Mes tentatives de cidre

Millésimes plus ou moins ratés

cidre 2007

La pre­mière an­née (photo ci-dessus) fut la bonne. C’était en 2007. On avait em­prunté le gros pres­soir du voi­sin, qui nous a donné en­vi­ron 200 litres de jus. Par­tagé entre ceux qui étaient ve­nus ai­der, il nous est resté 80 litres. J’ai mis 50 litres dans une pou­belle de 80 litres avec un film plas­tique par des­sus et le cou­vercle de la bou­teille, le tout au cel­lier. Le film plas­tique sert à em­pê­cher l’air de ren­trer, si­non ça fait du vi­naigre de cidre. Il n’est pas her­mé­tique, puisqu’il faut qu’il laisse sor­tir le gaz car­bo­nique issu de la fer­men­ta­tion, mais il est suf­fi­sam­ment serré pour que l’oxygène soit chassé.

Au bout de trois se­maines (c’était en oc­tobre et il fai­sait en­core as­sez doux), j’ai sou­tiré le cidre en le si­phon­nant (il faut mettre une garde au bout du tuyau pour em­pê­cher qu’il as­pire le dé­pôt du fond), et on a com­mencé à le boire. Je l’ai aussi sto­cké en bou­teilles : bou­teilles de bois­sons ga­zeuses en plas­tique, bou­teilles de cidre en plas­tique, et bou­teilles de bière en verre, vous sa­vez, celles avec bou­chon cé­ra­mique, joint ca­ou­tchouc et le­vier mé­tal­lique comme pour les bo­caux.

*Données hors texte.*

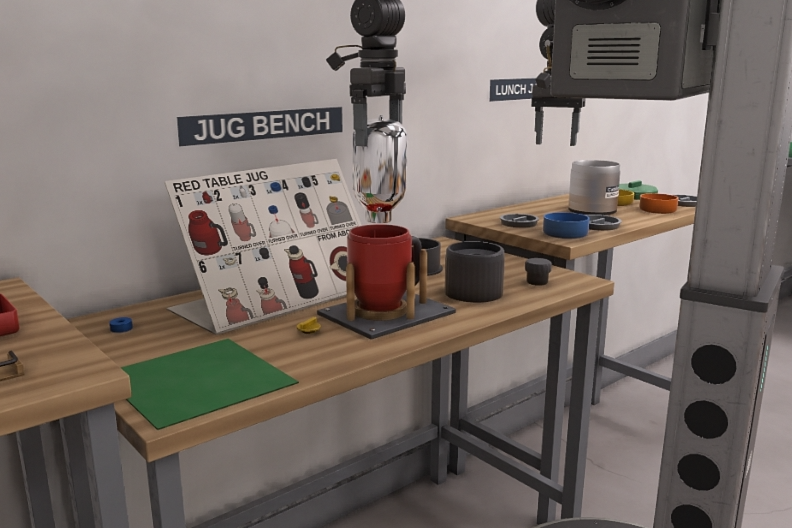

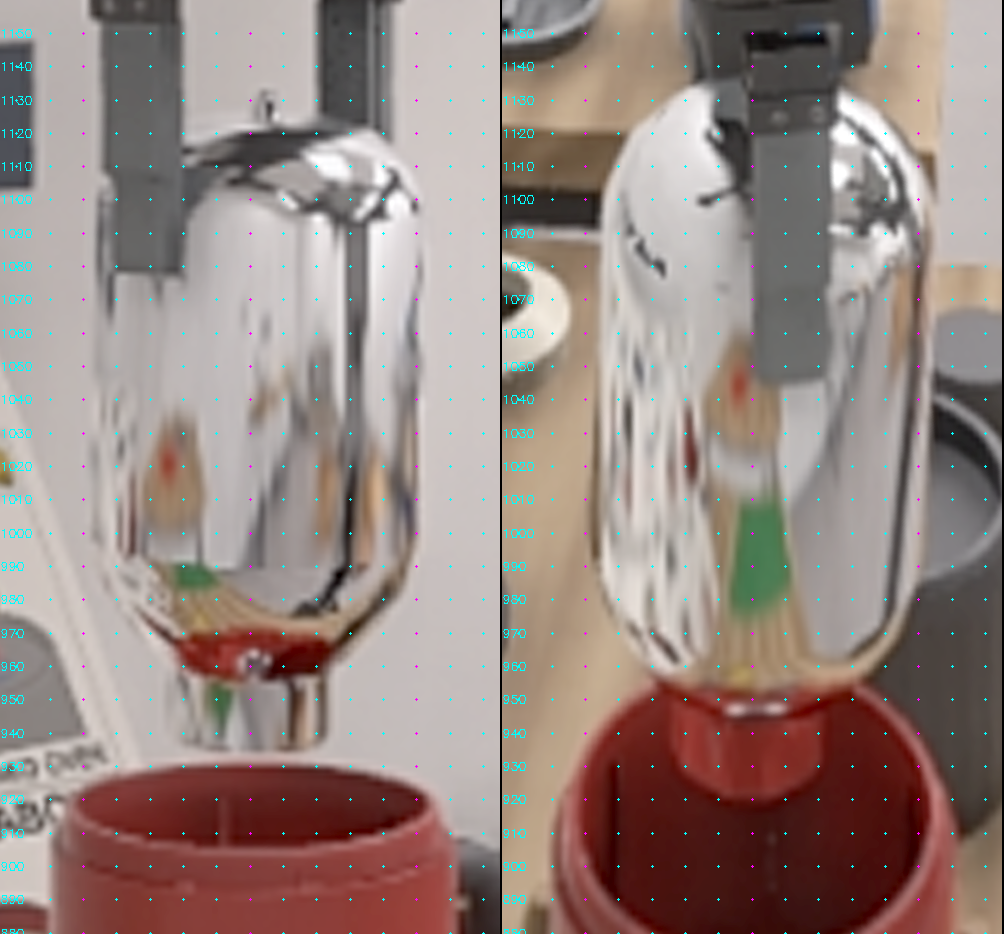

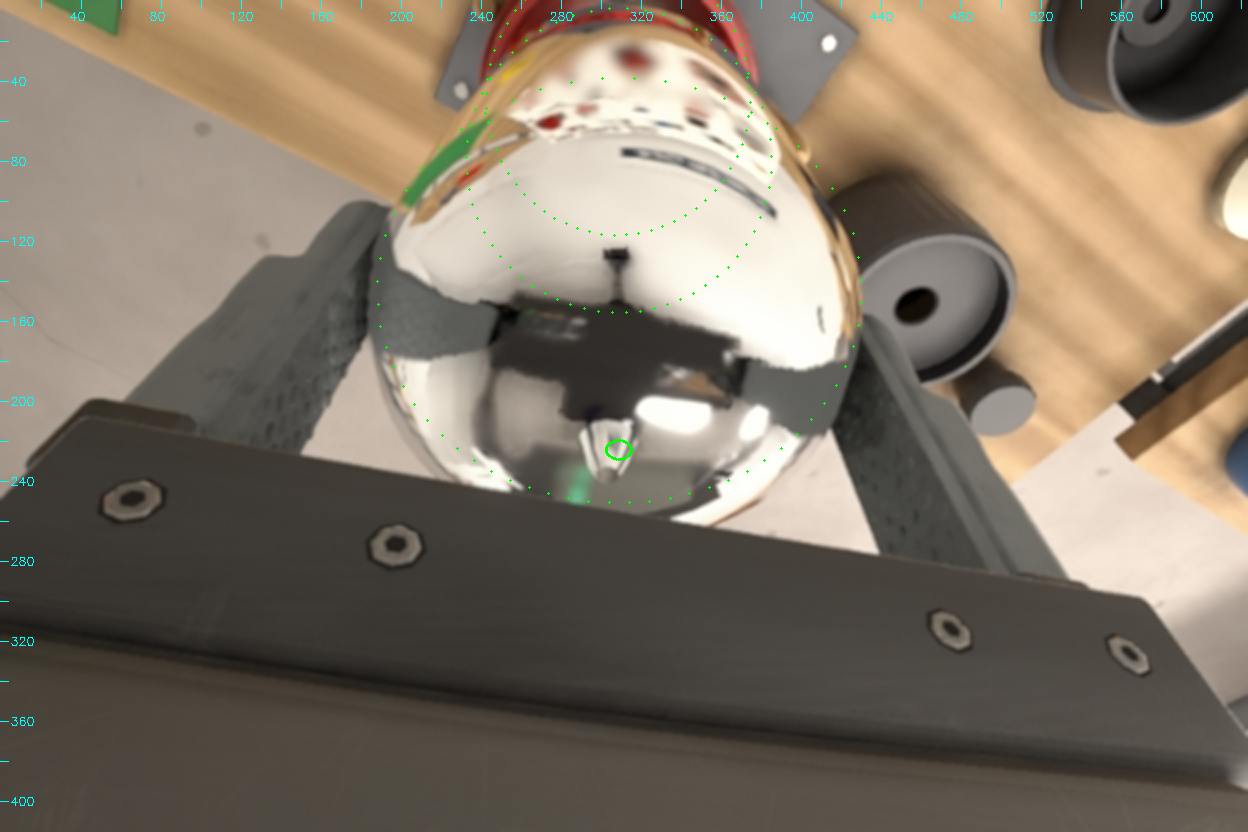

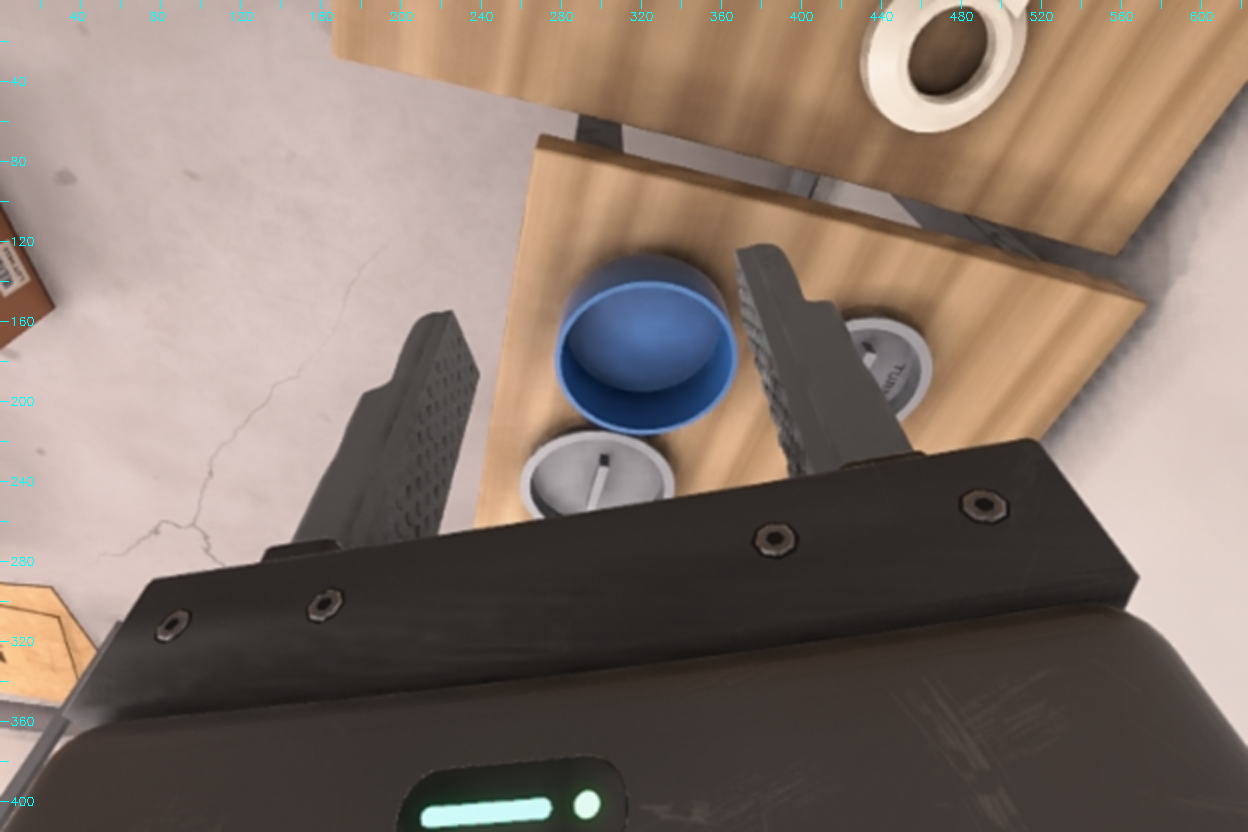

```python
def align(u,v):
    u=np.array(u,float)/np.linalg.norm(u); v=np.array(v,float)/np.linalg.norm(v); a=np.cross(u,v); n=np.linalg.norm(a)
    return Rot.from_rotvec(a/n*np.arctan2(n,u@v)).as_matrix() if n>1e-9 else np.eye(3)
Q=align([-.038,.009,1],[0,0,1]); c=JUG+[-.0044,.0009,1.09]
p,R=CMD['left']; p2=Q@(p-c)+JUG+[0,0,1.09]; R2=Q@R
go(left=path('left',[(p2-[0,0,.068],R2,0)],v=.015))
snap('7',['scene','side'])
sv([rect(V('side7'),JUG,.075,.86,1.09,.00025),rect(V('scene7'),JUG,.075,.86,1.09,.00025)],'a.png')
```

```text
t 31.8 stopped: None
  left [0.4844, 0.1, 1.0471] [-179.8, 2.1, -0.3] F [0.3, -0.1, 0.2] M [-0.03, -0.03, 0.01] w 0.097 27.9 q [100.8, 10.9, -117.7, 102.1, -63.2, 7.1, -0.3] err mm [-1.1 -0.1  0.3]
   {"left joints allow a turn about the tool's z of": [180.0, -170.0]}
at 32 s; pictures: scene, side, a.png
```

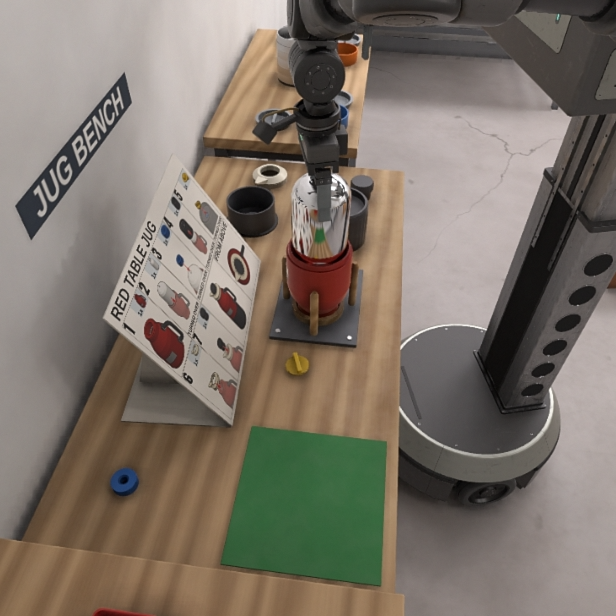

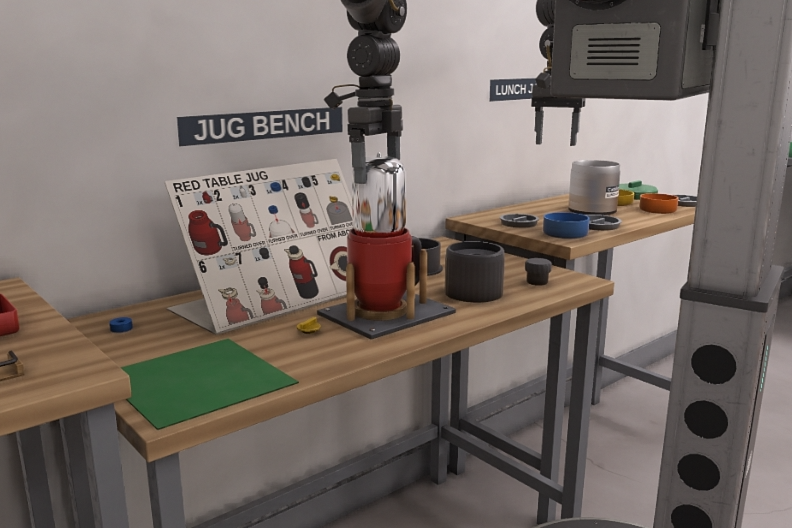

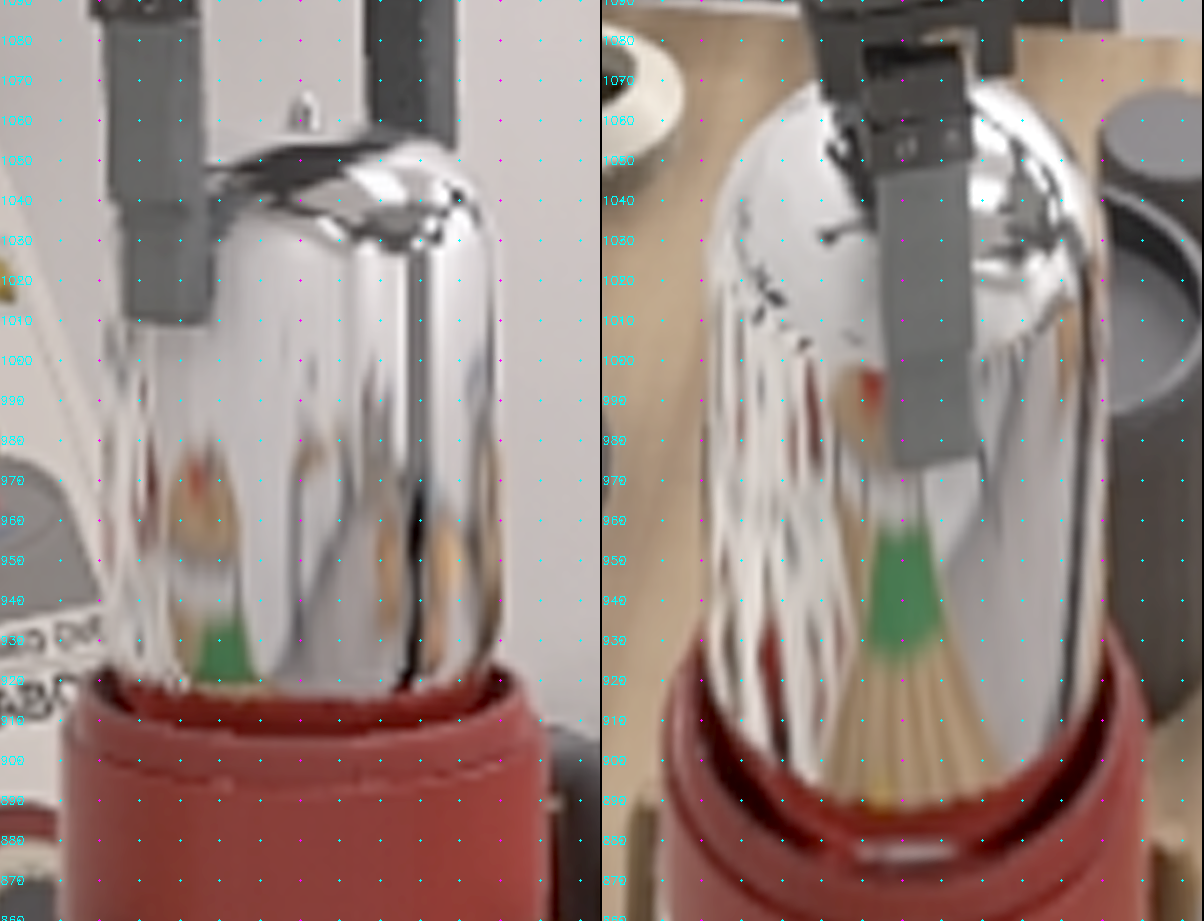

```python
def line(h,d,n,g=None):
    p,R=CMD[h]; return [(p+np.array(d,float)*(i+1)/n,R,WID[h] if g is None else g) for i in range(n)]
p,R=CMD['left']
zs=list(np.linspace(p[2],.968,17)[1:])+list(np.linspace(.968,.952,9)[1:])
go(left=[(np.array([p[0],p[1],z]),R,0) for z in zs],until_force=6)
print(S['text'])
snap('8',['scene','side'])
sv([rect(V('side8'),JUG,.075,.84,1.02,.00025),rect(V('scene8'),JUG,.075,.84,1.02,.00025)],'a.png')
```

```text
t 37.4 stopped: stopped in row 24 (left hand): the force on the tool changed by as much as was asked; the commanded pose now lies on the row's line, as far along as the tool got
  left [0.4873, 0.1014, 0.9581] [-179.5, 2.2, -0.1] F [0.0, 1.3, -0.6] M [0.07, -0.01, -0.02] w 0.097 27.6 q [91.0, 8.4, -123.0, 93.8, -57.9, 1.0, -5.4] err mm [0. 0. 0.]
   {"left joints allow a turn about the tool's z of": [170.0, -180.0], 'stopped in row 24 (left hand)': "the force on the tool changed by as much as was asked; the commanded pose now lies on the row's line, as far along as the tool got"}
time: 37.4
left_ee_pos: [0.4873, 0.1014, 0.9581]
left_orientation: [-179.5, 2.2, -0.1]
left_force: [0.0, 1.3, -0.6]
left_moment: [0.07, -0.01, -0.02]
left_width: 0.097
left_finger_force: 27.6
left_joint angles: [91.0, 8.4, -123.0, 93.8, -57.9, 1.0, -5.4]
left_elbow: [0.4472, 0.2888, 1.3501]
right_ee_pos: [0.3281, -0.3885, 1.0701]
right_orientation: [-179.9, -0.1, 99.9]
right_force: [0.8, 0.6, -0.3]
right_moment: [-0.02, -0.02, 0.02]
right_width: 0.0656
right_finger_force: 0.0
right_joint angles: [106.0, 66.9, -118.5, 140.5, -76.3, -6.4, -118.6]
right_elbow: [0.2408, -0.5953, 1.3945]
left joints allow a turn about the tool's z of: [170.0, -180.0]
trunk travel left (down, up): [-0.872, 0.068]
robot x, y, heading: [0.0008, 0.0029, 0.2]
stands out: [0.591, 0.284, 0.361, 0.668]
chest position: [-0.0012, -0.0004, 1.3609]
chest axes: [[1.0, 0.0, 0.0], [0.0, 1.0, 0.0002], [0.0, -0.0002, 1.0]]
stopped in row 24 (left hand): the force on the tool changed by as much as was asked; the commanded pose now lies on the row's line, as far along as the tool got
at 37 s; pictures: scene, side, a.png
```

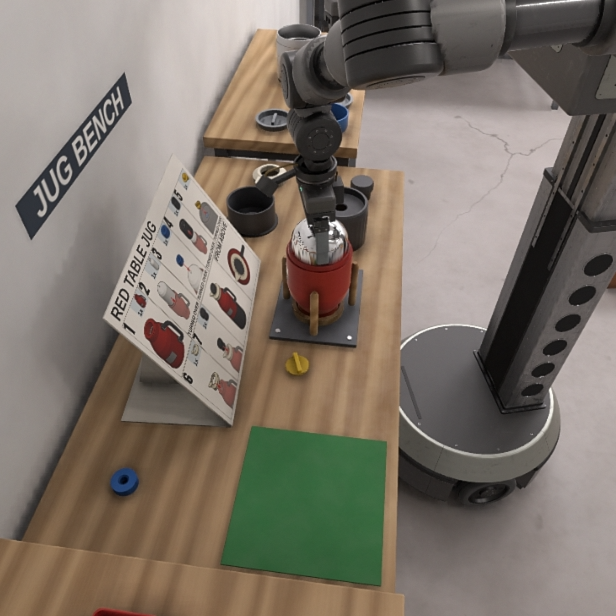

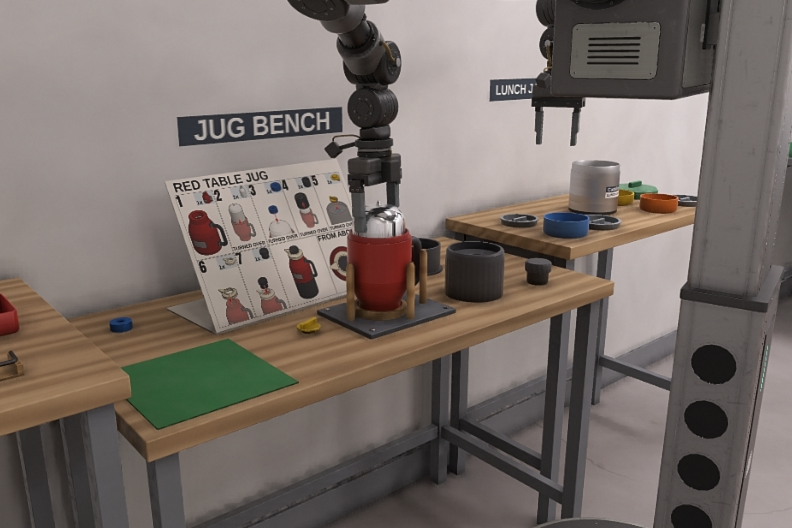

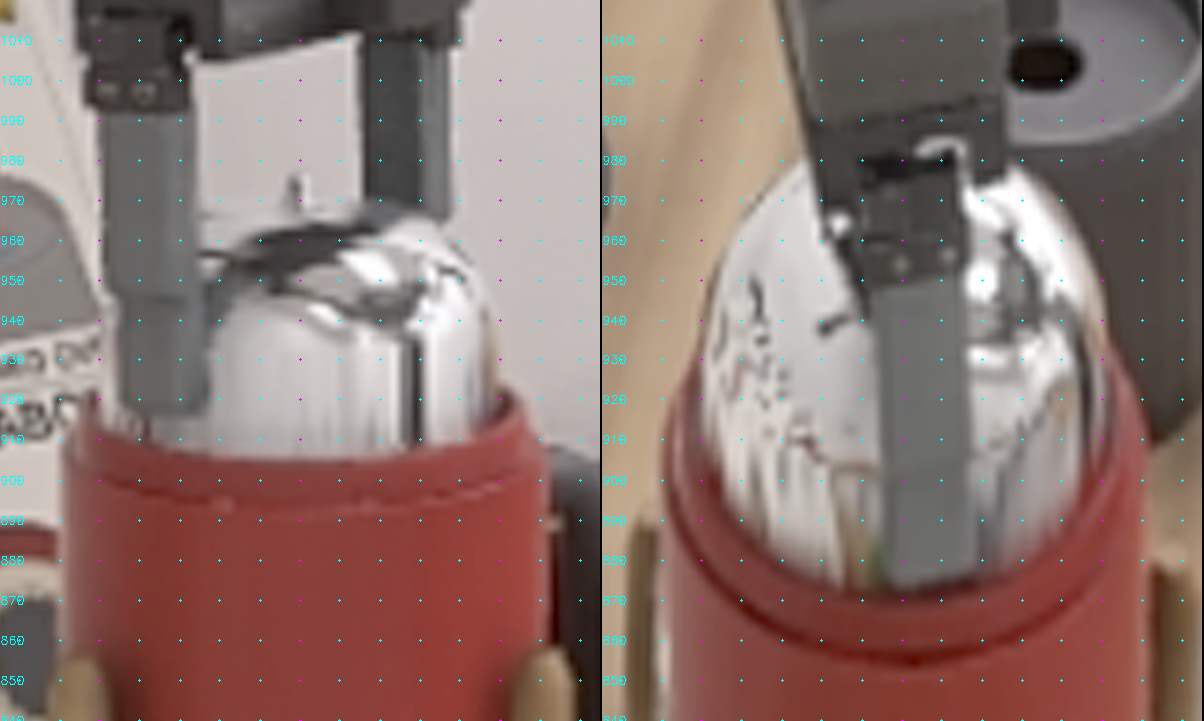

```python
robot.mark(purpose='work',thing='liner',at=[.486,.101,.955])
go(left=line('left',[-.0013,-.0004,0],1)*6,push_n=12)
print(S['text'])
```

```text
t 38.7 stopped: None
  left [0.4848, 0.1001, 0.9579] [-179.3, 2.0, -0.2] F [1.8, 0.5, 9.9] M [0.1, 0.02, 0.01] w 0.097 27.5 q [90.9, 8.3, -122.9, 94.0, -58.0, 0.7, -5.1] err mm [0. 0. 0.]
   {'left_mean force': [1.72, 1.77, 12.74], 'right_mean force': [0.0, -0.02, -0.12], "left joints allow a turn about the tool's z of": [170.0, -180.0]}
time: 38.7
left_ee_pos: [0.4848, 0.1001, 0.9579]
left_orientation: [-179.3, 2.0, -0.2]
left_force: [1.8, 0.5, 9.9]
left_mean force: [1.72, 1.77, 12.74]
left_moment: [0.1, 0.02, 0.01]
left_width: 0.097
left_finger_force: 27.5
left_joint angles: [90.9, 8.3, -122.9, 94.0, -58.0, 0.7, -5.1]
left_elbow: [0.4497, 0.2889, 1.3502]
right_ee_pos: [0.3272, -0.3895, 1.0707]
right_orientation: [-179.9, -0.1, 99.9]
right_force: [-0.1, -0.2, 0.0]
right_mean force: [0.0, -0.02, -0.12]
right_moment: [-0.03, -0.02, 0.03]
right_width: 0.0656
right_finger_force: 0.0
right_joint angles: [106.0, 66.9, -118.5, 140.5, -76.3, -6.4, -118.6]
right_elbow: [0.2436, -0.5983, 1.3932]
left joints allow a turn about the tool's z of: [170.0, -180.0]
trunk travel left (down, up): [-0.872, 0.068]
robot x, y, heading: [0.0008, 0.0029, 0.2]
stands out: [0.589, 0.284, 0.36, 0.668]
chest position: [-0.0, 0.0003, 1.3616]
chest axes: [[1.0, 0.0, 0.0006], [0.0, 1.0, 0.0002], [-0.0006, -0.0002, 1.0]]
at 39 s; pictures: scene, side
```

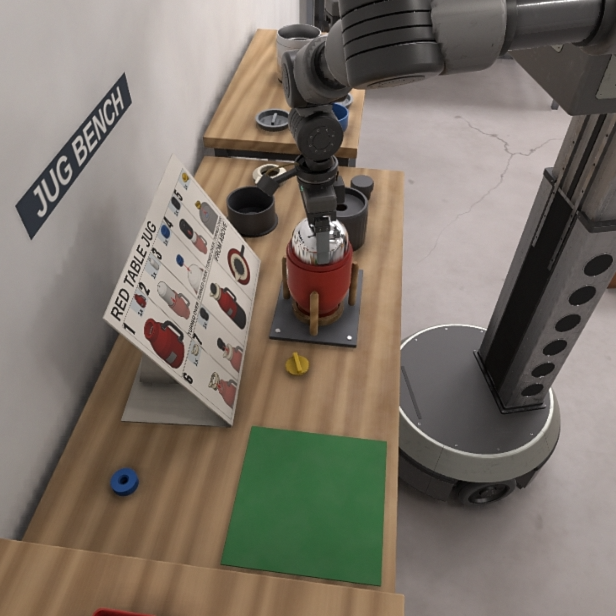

Ce qui a le mieux mar­ché, ce sont les bou­teilles de cidre en plas­tique, qui te­naient très bien la pres­sion. Le bou­teilles de bière, ce n’était pas une bonne idée : le fond saute avant que le bou­chon veuille faire sou­pape. En ef­fet, comme je n’ai pas de moyen de sur­veiller pré­ci­sé­ment la fer­men­ta­tion, ni de l’arrêter au soufre (comme ap­pa­rem­ment ça se pra­tique dans l’industrie), la fer­men­ta­tion conti­nue pas mal après la mise en bou­teille, quasi jusqu’à épui­se­ment des sucres. Donc les bou­teilles montent à des pres­sions su­pé­rieurs aux pres­sions ha­bi­tuelles des bou­teilles de cidre, et il fal­lait ré­gu­liè­re­ment que je passe les pur­ger (ou les boire).

Au fi­nal, mon cidre 2007 était as­sez sec, un peu à la ma­nière du cidre basque. Une touche d’acidité (cer­tains di­ront un ca­rac­tère âpre ou âcre, ou même les deux à la fois) me fait pen­ser que l’étanchéité à l’air de ma bar­rique de for­tune lais­sait peut-être à dé­si­rer. Mais bon, il se las­sait boire.

Le cidre basque est as­sez vert mais très ra­fraî­chis­sant. Il fait aux alen­tours de 6° et ayant perdu qua­si­ment tout son sucre, il est re­la­ti­ve­ment sec et amer (on dit qu’il râpe). extea.fr

L’année d’après, j’ai eu beau­coup moins de pommes, et donc beau­coup moins de jus. On a uti­lisé un pe­tit pres­soir à rai­sin d’un autre voi­sin, dont le pla­teau est en mé­tal au lieu d’être en bois (ça évite d’avoir à le trem­per la veille pour re­fer­mer les fis­sures). Le jus avait un goût un peu chi­mique (était-ce à cause du mé­tal ?), qui était am­pli­fié dans le cidre et le ren­dait im­bu­vable, même si cette fois, j’avais un meilleur ma­té­riel pour la fer­men­ta­tion (un jer­ri­can dont je ré­glais le bou­chon pour qu’il fasse sou­pape pile poil à la bonne pres­sion, et ven­touse anti-retour quand la fer­men­ta­tion ra­len­tit, em­pê­chant l’air de passer).

Ce qui fait que cette an­née, je n’ai même pas es­sayé. Et fi­na­le­ment, je pré­fère mon jus de pomme frais dé­con­gelé qu’en cidre râ­peux. Et quand je n’aurai plus de place au congélo, je choi­si­rai plu­tôt de gar­der mes pommes sous forme de com­pote : au moins tout le monde peut en man­ger (alors que le cidre, j’étais à peu près le seul à en boire).